If the patient got any sicker, Acker would need to prone him — flip him onto his stomach so his lungs could expand more easily. She had learned how to do this procedure during the pandemic after practicing a few times with a dummy.
“I’ve never seen that in my life before. It’s a little frightening that they’re so sick that you have to do this to them,” she said.
The procedure works most of the time and the patient’s progress is visible on the screens that show their oxygen levels and other key indicators, Acker said.
Acker gathered her personal protective equipment (PPE) from the unit she was visiting. She put it all on — gown, N95 mask, face shield, gloves and shoe covers — right when she entered the patient’s room for the first time at 8 p.m.
“When you go into a Covid room, it’s kind of intimidating. You’re the only one in there. It’s a negative-pressure room, so you have to shut the door. If the door was open, you could talk to the nurses outside. You kind of feel like, ‘How am I going to get help?’” Acker said.
“I’ve gotten used to it, but it’s still weird to have it be that quiet.”
Acker got started on her nursing assessment first, she said. She looked at the indicators on his monitor, listened to his heart and lungs and took his temperature. She checked how much urine and stool he had produced and how much IV fluid was left in the room.
The procedure with Covid patients is to handle all of the necessary tasks in short bursts, to minimize the nurse’s exposure and decrease the amount of PPE used every night, Acker said. If she needs to bathe a patient or give them medications, she does it at the same time as her assessment.
Acker degowns and takes her gloves off in the patient’s room, she said.
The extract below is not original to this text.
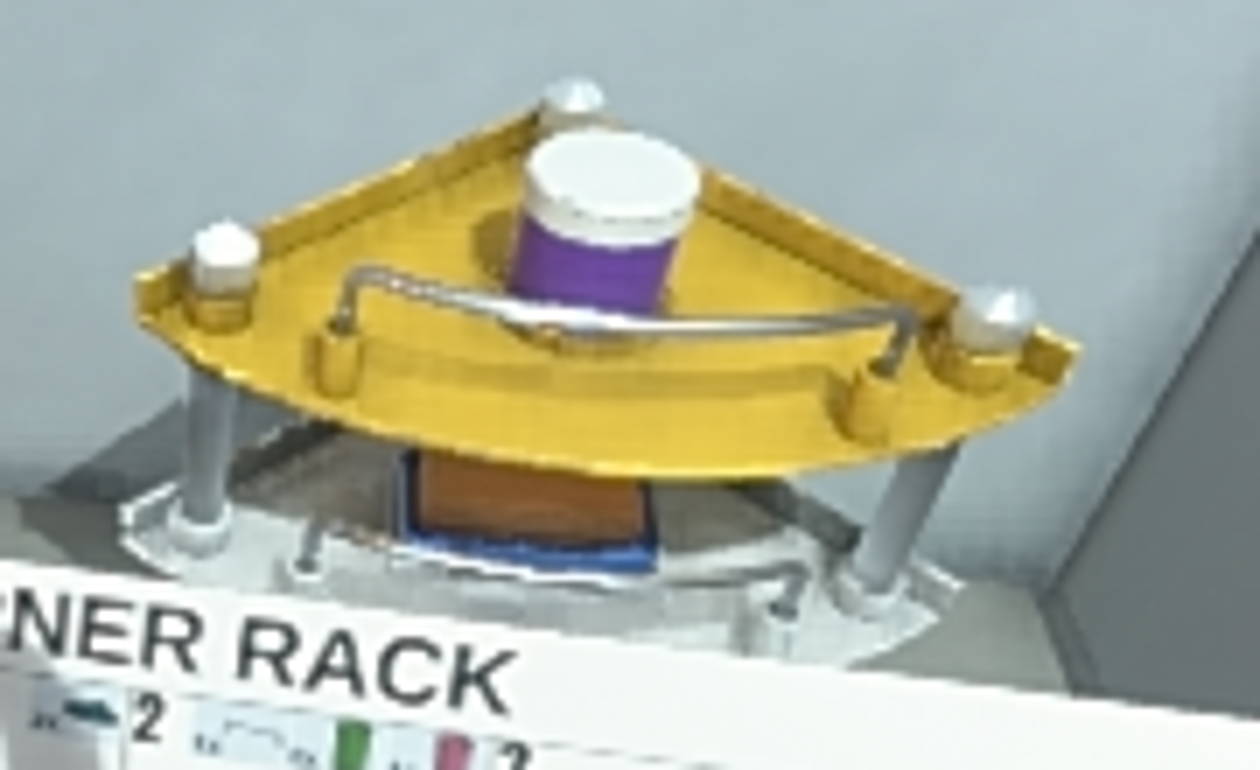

Then she washes her hands, put on new gloves and washes her face shield with cleaning wipes. The face shield goes into a bag. She takes off her gloves, puts on new gloves and does the same routine to take off her N95 mask.
After doing all of the steps required to preserve PPE, she settles down to wait for around two hours. During that time, she enters all of the information she gleaned from the patient into a computer set up outside the ICU room. She also uses the time to gather any other materials she might need for her next visit. She said that she has a window into the room, so she can watch the patient during the wait.
In The Place Of Family
The patient’s family called the medical ICU around 10 p.m, Acker said. She talked to the patient’s niece, who then translated Acker’s words into Spanish for the benefit of the rest of her family.
Acker told the niece that her uncle was doing fairly well. He did not need to be flipped onto his stomach after all and he was showing some progress in other areas.
Acker said that talking to the families of Covid-positive patients makes her emotional, because the families are barred from visiting their loved ones themselves.
“These patients don’t have family members holding their hands. We’re taking the place of a family member right now. If my family wasn’t there, it would destroy me,” Acker said.
“It’s hard on us as nurses to do this, and it’s worth it to hear family members thank us for what we are doing for their father or brother.”
So Acker makes sure to do the little things to make sure the patients feel cared for. She said that she holds their hands and talks to them, even when they are sedated and cannot hear her.
“Sometimes I tell the sedated patients, ‘So-and-so called you on the phone. They asked about you.’ It makes me feel better,” she said.
Acker said that she usually takes her lunch break around midnight. The hardest tasks are done by then and there is a lull in work. That night, she asked another nurse in the medical ICU to watch her patient while she ate lunch with her coworkers on the sixth floor. In return, she watched his patient when he wanted to buy a soda.
She clocked out at around 7 a.m. on Tuesday. She drove home with her fiancé, in silence.
“I relive the night in my head: Did I do this well enough? Did I do enough for this patient? Could I have done something better?” she said.
By the time she got home and showered, it was around 8:30 a.m and time to sleep.
“Overall, it was a pretty decent night. I got the float out of the way. I’m grateful that I got my work done and it wasn’t that nerve-wracking,” she said.